Friday, March 12, 2010

INTEL ATOM PROCESSORS


Atom is the new family of processors for Mobile Internet Devices. It is based on an entirely new micro architecture designed specifically for small devices and low power, while maintaining the Intel Core 2 Duo compatibility. It supports for multiple threads.
It will be the Intel's smallest and lowest power processor. It will be manufactured on Intel's 45nm processor technology. The chips will consume about 0.6 - 2.5 watt and can scale upto 1.8GHz clock speeds.
Newly designed from the ground up, 45nm Intel® Atom™ processors pack an astounding 47 million transistors on a single chip measuring less than 26mm², making them Intel's smallest and lowest power processors. All this while delivering the power and performance you need for full Internet capabilities.
                       
 For years at Intel the rule of thumb for power vs. performance was this: a designer could add a feature to a microprocessor design if you get a 1% increase in performance for at most a 2% increase in power. Unfortunately, it's thinking like that which gave us the NetBurst architecture used in the Pentium 4 and its derivatives.
                                                                                                                                                                                                                                                                 The Intel Atom was the first Intel CPU to redefine the rule of                       thumb  and now the requirement is that a designer may add a feature if it yields a 1% increase in performance for at most a 1% increase in power consumption. It's a pretty revolutionary change and it's one that will be seen in other Intel architectures as well (Nehalem comes to mind), but Atom was the first.
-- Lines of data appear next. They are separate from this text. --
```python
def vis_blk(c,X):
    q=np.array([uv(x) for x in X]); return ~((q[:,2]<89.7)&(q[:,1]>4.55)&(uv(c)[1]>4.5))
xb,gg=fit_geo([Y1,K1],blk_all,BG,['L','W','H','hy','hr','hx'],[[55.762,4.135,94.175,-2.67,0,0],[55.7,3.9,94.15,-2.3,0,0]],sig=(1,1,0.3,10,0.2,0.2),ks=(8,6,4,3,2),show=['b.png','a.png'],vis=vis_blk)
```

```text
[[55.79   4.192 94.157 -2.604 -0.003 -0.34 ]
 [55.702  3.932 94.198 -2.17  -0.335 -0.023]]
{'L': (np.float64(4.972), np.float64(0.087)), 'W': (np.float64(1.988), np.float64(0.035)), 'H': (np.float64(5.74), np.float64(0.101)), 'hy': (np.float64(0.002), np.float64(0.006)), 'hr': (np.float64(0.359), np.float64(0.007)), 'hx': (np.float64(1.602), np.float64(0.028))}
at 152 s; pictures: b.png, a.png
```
HAFNIUM-BASED INTEL 45nm PROCESS TECHNOLOGY45nm – A nanometer is one-billionth of a meter. Transistors on our latest processors are just 45-billionths of a meter wide. To get an idea of the size of the technology: you could lay over 2000 of our transistor gates side-by-side and almost equal the diameter of a strand of human hair. The new Hafnium-infused Intel 45nm process allows transistors to be packed more densely than the 65nm process. With the use of hafnium oxide replacing silicon dioxide (in use since the 1960s) the new transistors leak less energy, produce less heat and switch faster.

And what is hafnium? Hafnium (Hf) is a chemical element on the periodic table. It’s silver-gray in color, highly ductile, corrosion resistant, and is chemically most similar to zirconium. Intel engineers discovered that introducing hafnium into silicon chips helps reduce electrical leakage enabling smaller, more energy-efficient and performance-packed processors circuitry, new Intel 45nm high-k metal gate silicon technology helps to dramatically increase processor energy efficiency and equating to more powerful computing experiences and greater flexibility of design.
With this breakthrough transistor technology, Intel is manufacturing serious advantage into every hafnium-based Intel 45nm high-k chip. These revolutionary new notebook and desktop processors enable greater performance in gaming, multimedia, and multitasking—at work, at home, or on the go. Intel 45nm high-k silicon technology can deliver more than a 20 percent improvement in transistor switching speed, and reduce transistor gate leakage by over 10 fold. With roughly twice the density of Intel® 65nm technology, the Intel 45nm packs about double the number of transistors into the same silicon space. That's more than 400 million transistors for dual-core processors and more than 800 million for quad-core. Intel® 45nm technology enables great performance leaps, up to 50-percent larger L2 cache, and new levels of breakthrough energy efficiency



FUTURE
The next generation of the Atom is codenamed "Pineview" which utilizes the "Lincroft" system-on-a-chip architecture and is used in the "Pine Trail" platform. Planned to be announced at CES 2010 and available shortly after. It will be used in netbook/nettop systems, and feature a system-on-chip (SOC) with an integrated single-channel DDR2 memory controller and an integrated graphics core. It will feature hyper-threading, and is to be manufactured on a 45 nm or 32 nm process. The new system-on-a-chip design will use half the power of the older Menlow platform. This reduced overall power consumption and size will make the platform more desirable for use in smartphones and other mobile internet devices.
Intel CEO Paul Otellini has stated that, along with other improvements, Atom (specifically Silverthorne) will shrink to the 32 nm process in 2009 It has been suggested that the Atom will be the first Intel chip to transition to 32 nm due to its small size and low complexity.
The next generation platform for the netbook version of the Intel Atom is codenamed Pine Trail, which utilizes an Atom processor codenamed "Pineview" and a chipset codenamed "Tiger Point". The graphics and memory controller move into the processor, which will be paired with the Tiger Point chipset. This creates a 2 chip platform rather than the 3 chip one currently used with existing Atom chipsets.